PDF-Version: Gombrowicz und Gummischutz
Never before has pornography been this rampant. And those films are lit so badly! Woody Allen

„Gummischutz“ war eines der ersten Wörter, die ich zu lesen vermochte. Die väterliche Zeitung, nach der Lektüre achtlos liegen gelassen, enthielt zahlreiche Hieroglyphen, an denen sich der Jüngling üben konnte. Aber „Gummischutz“ blieb hängen und beschäftigte die kindliche Phantasie. Was sollte man sich darunter vorstellen? Die Eltern dreier kurz nacheinander geborener Kinder reagierten ausweichend, man ahnte also, daß es was mit „unten“ zu tun haben mußte. Und einen vagen Sinn ergab das Wort ja. Nicht umsonst hatte man sich jahrelang mit Reinlichkeitsübungen abgegeben. Eins und eins macht zwei: ein Gummischutz konnte nur jene große rote und penetrant riechende Gummiunterlage im Bett sein, die, wie etwa im Krankenhaus gesehen, die Matratze vorm Einnässen schützen sollte.
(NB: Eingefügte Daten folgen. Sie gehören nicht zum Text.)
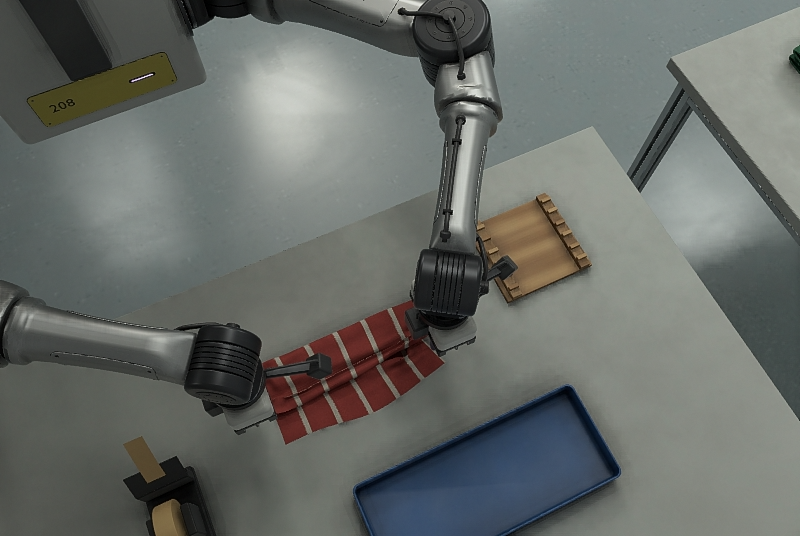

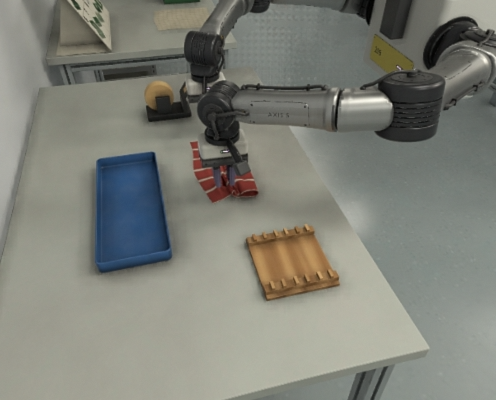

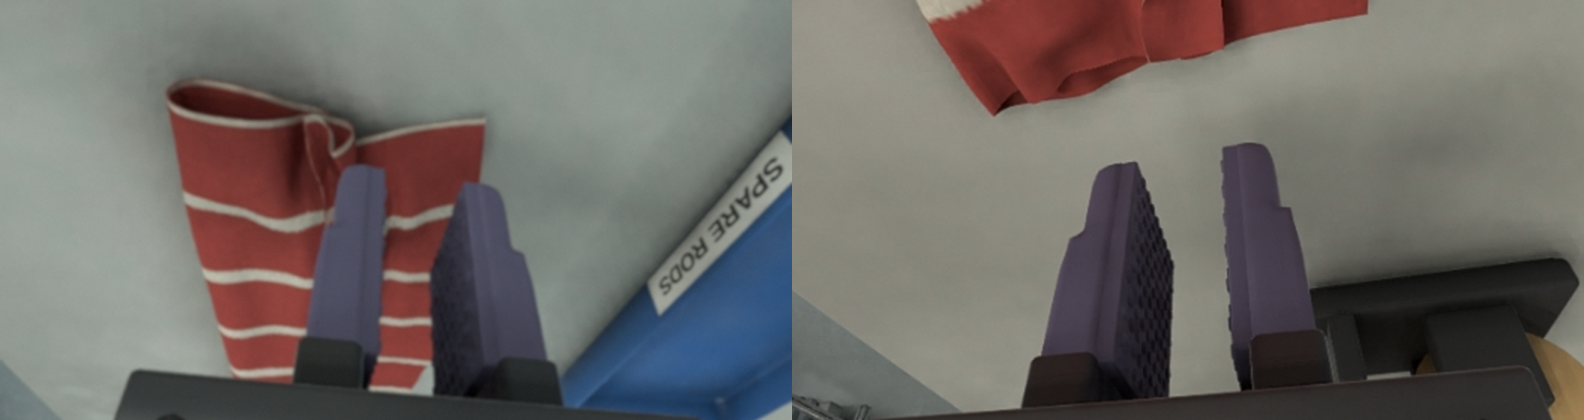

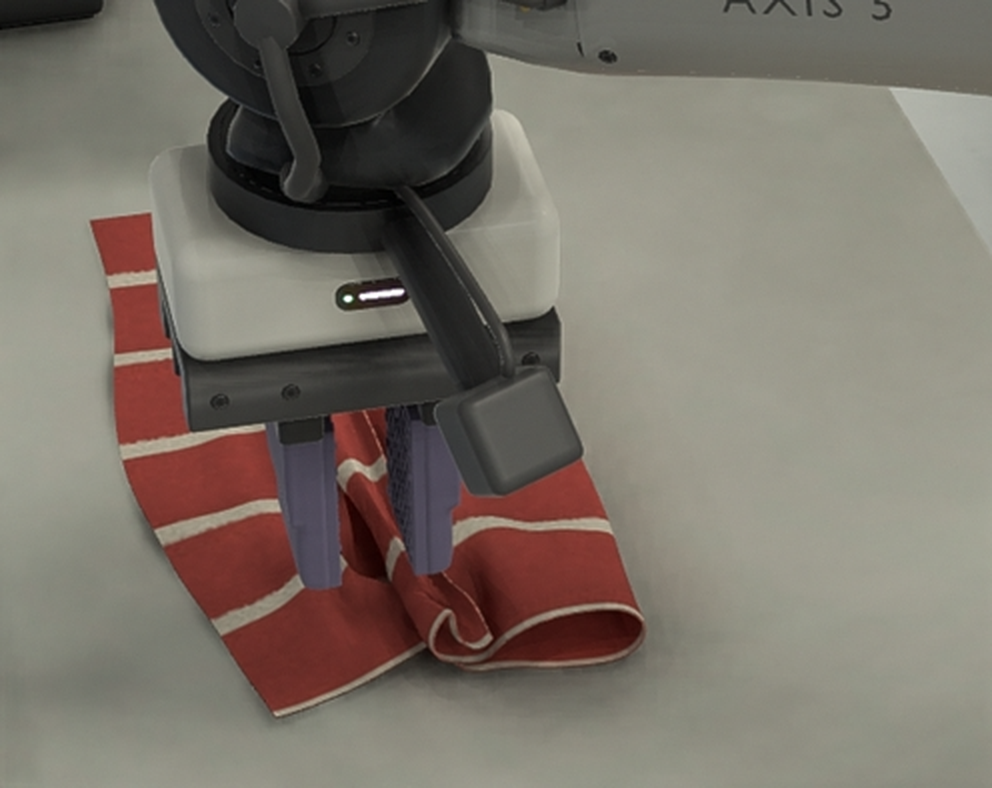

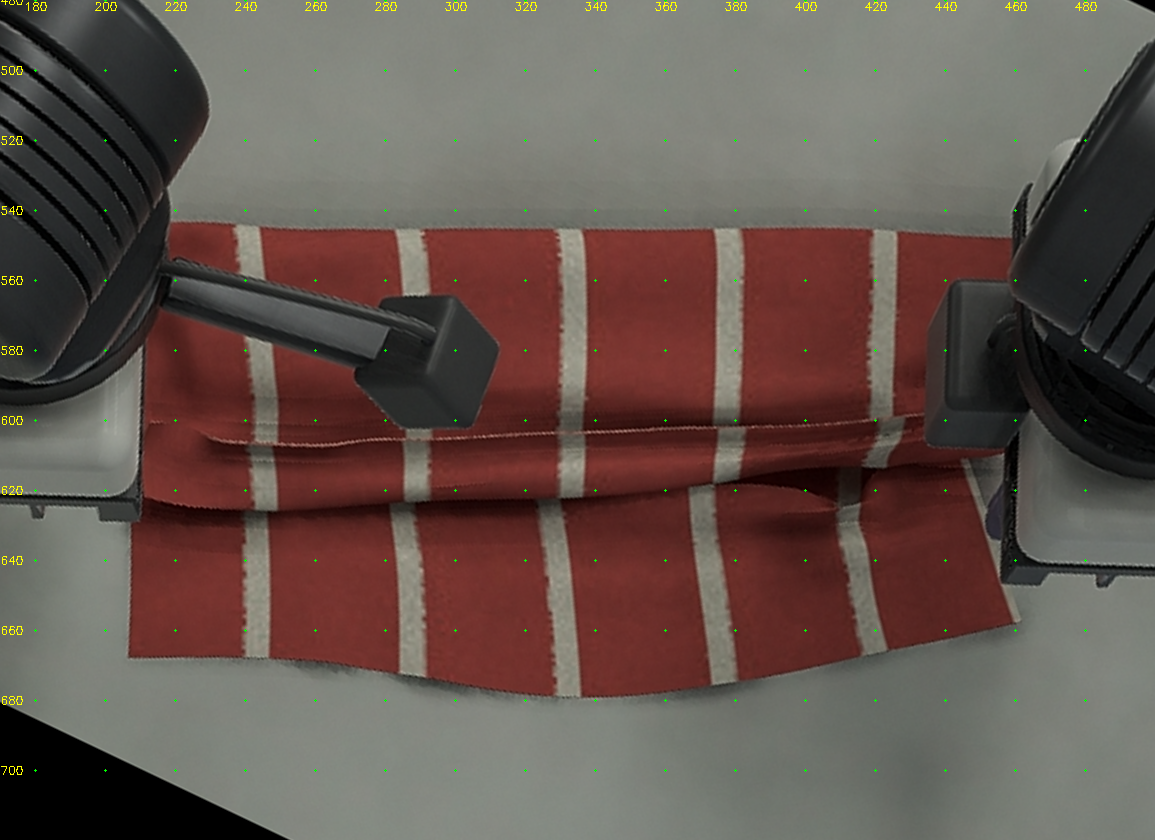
So erklärt man sich die Welt – und es funktioniert … für eine Weile, bis eine neue Realität andere Erklärungsmuster verlangt.

Dies ist ein Artikel für Leute mit Freude an und Gespür für Differenzen. In ihm werden vier verschiedene Übersetzungen von Gombrowiczs „Pornografia“ miteinander verglichen: die deutsche, die zweite englische, die dänische und die italienische.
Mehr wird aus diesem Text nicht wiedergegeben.